These are the key concepts you need to understand to accurately answer the question.

Vector Dependence
In linear algebra, determining whether a set of vectors is dependent or independent is crucial. Vectors are considered linearly dependent if one can be expressed as a linear combination of the others. Conversely, if no vector in the set can be represented as a combination of the others, they are linearly independent.
To identify this, we can form a matrix using the vectors and analyze it through row reduction methods. If any row reduces to zeros, the vectors are dependent.
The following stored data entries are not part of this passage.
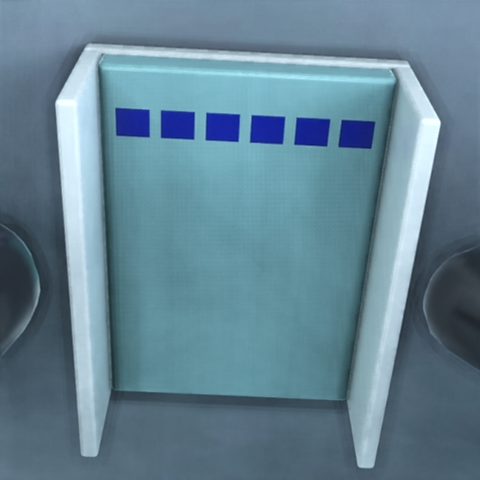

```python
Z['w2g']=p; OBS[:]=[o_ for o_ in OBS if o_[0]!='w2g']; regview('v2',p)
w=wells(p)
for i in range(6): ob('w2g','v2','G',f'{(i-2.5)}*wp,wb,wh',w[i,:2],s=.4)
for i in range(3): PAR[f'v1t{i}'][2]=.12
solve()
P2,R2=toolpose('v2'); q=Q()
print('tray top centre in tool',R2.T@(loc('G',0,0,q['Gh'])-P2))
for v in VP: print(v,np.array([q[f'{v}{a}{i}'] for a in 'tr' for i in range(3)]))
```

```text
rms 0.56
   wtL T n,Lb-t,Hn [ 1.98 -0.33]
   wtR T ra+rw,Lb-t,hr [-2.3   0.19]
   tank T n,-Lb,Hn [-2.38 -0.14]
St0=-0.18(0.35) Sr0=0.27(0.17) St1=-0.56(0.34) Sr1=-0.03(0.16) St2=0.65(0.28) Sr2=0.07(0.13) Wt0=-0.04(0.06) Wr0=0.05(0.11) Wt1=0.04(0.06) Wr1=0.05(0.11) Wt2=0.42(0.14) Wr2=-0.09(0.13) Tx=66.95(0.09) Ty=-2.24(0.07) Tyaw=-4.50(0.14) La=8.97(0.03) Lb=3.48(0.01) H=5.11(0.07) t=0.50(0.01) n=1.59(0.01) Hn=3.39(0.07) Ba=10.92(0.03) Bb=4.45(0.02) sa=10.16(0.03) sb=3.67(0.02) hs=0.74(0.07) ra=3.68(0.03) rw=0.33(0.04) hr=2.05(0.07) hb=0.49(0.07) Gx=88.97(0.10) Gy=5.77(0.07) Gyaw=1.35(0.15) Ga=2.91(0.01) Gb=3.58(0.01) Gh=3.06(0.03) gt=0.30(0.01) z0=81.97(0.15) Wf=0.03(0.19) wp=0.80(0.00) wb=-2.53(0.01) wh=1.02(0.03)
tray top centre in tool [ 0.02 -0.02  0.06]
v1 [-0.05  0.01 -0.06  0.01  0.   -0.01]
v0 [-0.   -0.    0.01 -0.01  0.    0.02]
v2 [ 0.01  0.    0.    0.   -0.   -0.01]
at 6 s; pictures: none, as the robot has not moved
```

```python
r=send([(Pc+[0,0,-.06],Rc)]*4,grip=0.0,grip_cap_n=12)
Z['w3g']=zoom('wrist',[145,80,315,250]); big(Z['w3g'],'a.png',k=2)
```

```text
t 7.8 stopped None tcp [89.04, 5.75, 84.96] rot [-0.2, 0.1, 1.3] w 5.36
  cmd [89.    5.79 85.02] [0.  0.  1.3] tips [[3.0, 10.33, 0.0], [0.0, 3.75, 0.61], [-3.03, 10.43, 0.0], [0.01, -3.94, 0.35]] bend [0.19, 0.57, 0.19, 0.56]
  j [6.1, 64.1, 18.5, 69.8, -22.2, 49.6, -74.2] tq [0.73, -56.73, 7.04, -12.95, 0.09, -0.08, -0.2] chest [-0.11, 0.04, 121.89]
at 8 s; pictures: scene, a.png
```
If all rows have leading variables (pivots), the vectors are independent. Understanding this distinction helps in forming a basis for the vector space they span.
Basis
A basis for a vector space is a set of linearly independent vectors that span the entire space. This means any vector in the space can be written as a linear combination of the basis vectors.
For instance, if we have a set of vectors and reduce the corresponding matrix to its reduced row echelon form (RREF), the pivot columns indicate the original vectors that serve as the basis. Finding the basis helps in simplifying complex vector operations and understanding the structure of the vector space.
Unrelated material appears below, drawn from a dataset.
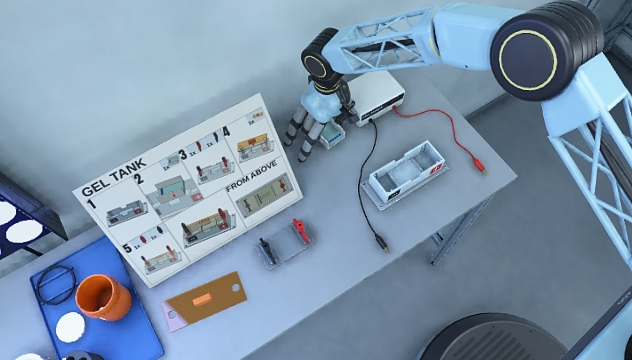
  • It consists of the minimal number of vectors required to span the space
  • Any vector in the space can be represented using a unique combination of basis vectors
Reduced Row Echelon Form
The Reduced Row Echelon Form (RREF) of a matrix is a unique, simplified version achieved through Gaussian elimination. In RREF, each leading entry (pivot) is 1, and all other entries in the pivot's column are zeros.
To convert a matrix to RREF, follow these steps:
  • Identify the leftmost column that contains a non-zero entry
  • Interchange rows if necessary to move a row with a non-zero entry to the top
  • Normalize the pivot to 1 by row operations
  • Use row operations to ensure all elements in the pivot's column, except the pivot itself, are zeros
This form is especially useful for solving linear equations and is unique for any matrix.
Gaussian Elimination
Gaussian elimination is a method for solving systems of linear equations. It involves a sequence of operations to transform the matrix into either Row Echelon Form (REF) or Reduced Row Echelon Form (RREF).
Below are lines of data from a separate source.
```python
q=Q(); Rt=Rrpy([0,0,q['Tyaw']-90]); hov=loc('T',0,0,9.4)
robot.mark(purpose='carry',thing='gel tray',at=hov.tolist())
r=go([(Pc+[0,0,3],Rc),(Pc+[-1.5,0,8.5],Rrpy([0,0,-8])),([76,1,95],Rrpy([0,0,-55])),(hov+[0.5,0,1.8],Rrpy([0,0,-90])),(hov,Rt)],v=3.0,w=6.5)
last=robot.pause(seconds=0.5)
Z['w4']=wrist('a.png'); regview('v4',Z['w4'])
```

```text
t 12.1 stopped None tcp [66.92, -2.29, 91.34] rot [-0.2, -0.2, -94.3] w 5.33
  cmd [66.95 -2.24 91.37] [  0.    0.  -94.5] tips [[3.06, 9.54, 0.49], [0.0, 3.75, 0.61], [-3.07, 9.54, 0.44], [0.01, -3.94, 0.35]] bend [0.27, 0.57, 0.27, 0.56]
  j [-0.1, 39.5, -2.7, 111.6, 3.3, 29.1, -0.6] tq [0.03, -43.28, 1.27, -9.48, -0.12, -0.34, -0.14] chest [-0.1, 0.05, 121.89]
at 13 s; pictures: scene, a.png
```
The steps for Gaussian elimination include:
  • Sequentially eliminate the elements below the pivots to form an upper triangular matrix (REF)
  • Continue, if necessary, to achieve RREF by making all elements above each pivot zero and the pivots themselves one
Gaussian elimination can aid in finding the rank of a matrix, determining the consistency of linear systems, and finding solutions if they exist. It is foundational for understanding and solving linear algebra problems.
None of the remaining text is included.